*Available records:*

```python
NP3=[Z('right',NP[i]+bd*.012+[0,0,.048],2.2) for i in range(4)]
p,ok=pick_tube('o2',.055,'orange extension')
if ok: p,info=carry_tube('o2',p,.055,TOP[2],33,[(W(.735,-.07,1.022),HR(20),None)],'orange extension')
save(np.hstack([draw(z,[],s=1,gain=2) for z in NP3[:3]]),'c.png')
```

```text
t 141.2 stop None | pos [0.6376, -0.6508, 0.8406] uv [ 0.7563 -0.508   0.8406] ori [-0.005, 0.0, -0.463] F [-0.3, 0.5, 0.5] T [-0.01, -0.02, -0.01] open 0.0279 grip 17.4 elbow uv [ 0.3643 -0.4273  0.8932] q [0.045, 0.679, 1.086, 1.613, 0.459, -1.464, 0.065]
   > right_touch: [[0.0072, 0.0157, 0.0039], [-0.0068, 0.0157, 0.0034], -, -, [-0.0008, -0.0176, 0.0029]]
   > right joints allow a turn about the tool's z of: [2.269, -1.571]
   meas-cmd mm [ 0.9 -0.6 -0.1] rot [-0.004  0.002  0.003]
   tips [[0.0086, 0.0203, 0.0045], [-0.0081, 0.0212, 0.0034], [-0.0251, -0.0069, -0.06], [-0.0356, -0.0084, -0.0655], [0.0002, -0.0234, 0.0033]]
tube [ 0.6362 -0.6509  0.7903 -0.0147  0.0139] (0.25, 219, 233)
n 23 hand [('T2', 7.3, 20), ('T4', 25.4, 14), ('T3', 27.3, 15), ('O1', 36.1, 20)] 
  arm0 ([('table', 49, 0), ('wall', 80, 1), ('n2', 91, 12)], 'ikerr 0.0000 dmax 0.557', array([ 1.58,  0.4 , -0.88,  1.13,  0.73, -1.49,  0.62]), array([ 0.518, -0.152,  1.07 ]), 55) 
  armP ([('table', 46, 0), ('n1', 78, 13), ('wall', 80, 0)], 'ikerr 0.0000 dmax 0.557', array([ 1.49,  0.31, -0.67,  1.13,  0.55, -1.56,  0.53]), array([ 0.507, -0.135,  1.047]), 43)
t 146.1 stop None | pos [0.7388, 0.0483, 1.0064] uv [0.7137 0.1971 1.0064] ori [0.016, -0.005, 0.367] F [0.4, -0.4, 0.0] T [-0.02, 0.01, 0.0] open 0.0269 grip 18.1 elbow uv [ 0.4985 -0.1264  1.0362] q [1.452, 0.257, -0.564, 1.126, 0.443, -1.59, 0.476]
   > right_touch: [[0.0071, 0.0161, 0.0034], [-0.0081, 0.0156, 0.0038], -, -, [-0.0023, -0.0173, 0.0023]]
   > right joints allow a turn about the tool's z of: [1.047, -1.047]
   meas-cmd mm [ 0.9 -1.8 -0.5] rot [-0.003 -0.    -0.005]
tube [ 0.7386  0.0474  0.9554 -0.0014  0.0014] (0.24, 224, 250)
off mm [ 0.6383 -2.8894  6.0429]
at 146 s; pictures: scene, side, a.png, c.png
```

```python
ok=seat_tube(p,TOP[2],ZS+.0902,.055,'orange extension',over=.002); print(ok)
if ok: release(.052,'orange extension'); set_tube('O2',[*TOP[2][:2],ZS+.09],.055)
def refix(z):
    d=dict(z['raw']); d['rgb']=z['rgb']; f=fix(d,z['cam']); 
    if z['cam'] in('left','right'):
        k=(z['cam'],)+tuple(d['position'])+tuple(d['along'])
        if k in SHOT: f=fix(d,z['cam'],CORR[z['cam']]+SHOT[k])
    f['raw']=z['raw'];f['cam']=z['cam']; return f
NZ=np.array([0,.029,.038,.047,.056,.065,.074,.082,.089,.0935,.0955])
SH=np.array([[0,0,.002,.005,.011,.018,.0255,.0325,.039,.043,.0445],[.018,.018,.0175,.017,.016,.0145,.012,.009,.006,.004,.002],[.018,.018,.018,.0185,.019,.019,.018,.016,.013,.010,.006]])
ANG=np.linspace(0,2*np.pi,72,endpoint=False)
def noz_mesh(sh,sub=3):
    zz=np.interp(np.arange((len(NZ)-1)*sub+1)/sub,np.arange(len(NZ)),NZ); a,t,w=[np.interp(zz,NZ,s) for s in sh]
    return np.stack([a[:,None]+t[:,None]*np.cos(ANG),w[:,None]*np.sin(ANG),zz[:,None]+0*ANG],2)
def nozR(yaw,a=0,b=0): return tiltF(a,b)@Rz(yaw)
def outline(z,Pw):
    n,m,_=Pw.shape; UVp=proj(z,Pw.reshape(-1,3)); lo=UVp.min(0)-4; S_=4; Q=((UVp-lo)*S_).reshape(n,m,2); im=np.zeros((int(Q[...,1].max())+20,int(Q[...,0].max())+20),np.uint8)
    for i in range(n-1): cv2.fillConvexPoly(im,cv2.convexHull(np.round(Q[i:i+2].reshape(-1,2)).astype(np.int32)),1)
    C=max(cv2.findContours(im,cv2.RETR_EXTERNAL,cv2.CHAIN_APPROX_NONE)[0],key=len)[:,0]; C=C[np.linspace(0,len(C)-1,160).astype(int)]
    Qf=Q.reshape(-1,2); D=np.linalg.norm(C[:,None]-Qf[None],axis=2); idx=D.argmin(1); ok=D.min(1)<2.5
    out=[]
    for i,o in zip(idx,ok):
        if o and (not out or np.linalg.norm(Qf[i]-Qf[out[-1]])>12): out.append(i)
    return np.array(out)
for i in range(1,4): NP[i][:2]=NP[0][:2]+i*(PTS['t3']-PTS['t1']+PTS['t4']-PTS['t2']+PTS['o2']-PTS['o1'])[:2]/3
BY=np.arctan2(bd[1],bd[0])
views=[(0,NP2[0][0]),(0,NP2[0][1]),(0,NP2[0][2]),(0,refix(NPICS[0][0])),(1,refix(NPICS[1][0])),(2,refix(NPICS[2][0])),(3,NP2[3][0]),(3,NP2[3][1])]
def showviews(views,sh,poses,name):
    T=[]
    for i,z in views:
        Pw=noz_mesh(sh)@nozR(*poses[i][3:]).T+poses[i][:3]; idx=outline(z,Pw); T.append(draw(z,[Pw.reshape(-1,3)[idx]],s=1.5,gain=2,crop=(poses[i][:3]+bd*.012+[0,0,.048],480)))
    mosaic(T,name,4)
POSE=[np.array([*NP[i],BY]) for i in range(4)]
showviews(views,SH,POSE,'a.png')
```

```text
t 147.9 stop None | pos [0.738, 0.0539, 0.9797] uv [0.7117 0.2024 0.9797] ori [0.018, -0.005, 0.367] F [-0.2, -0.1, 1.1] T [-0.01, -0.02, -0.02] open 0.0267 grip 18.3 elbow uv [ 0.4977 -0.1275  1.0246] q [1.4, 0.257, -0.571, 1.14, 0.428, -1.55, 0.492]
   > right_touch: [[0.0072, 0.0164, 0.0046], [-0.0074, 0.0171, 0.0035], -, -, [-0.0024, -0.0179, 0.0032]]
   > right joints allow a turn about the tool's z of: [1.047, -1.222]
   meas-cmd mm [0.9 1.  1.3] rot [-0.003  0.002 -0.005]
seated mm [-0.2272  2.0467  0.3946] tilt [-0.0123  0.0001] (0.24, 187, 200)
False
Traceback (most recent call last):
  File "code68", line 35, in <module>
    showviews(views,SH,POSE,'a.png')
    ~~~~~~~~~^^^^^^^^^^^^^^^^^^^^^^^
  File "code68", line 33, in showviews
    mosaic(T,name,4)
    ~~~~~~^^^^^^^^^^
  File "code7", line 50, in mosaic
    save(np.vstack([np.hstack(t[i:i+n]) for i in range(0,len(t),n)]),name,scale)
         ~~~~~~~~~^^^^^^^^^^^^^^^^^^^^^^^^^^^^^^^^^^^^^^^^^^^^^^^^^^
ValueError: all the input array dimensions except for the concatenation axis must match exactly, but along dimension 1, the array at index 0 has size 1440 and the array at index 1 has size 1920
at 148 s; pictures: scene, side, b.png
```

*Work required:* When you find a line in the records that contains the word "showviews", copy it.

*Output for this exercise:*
def showviews(views,sh,poses,name):
showviews(views,SH,POSE,'a.png')
    showviews(views,SH,POSE,'a.png')
  File "code68", line 33, in showviews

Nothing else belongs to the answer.